As autoridades queriam saber o que acontecera com aquela pequena
cidade, e quem fora responsável pelos novos métodos de
administração pública. Mas, quando procuraram os semeadores, não
os localizaram. Eles desapareceram, e ninguém sabia informar o
destino que haviam tomado.
A história daquela cidade virou uma lenda, que inspirou as demais
a seguirem seus passos. Os inspiradores dos novos métodos não foram
mencionados, pois os políticos tomaram seus espaços, e se
vangloriavam de suas capacidades administrativas.

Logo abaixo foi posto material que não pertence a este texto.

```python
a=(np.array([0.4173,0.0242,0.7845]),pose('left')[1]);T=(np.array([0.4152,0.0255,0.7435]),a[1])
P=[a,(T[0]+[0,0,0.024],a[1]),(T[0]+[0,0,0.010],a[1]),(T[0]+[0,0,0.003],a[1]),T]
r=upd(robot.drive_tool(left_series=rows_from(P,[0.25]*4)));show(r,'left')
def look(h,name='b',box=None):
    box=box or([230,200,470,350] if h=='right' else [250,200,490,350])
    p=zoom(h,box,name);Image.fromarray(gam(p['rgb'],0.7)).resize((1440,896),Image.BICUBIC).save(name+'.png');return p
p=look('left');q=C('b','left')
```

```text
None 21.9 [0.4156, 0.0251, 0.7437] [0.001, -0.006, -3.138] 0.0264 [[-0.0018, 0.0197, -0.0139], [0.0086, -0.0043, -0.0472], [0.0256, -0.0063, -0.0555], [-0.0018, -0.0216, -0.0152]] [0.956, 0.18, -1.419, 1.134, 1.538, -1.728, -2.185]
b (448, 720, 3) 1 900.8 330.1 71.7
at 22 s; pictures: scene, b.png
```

Quem se importava com um casal simples, que não almejava
distinção e glórias? Quem seria capaz de mencionar seus nomes,
como verdadeiros responsáveis por todas as benfeitorias celebradas
pelas lideranças políticas? O bom senso e os interesses políticos
recomendavam o silêncio, e logo tudo caiu no esquecimento.
CAPÍTULO XXVIII
Gibran e Helga haviam cumprido a primeira parte de sua missão, no
Brasil. Muito mais havia a realizar, e eles não podiam perder
tempo. Assim, embarcaram no tempo.
CAPÍTULO XXIX
Quando se procura relatar a história da nação brasileira, há
um vazio no preâmbulo que trata do momento exato e das razões que
fizeram com que a nação desse um salto para o futuro. Milagre
brasileiro, era como as nações estrangeiras tentavam justificar o
ocorrido.
CAPÍTULO XXX
Nada de milagres! Nada de mistérios! Um pouco de mistério para
quem não crê no poder dos Mestres, não se pode negar. A verdade,
porém, para quem sabe do poder do casal, além deste narrador, e que
são poucos, é que tudo foi obra dos semeadores do amanhã.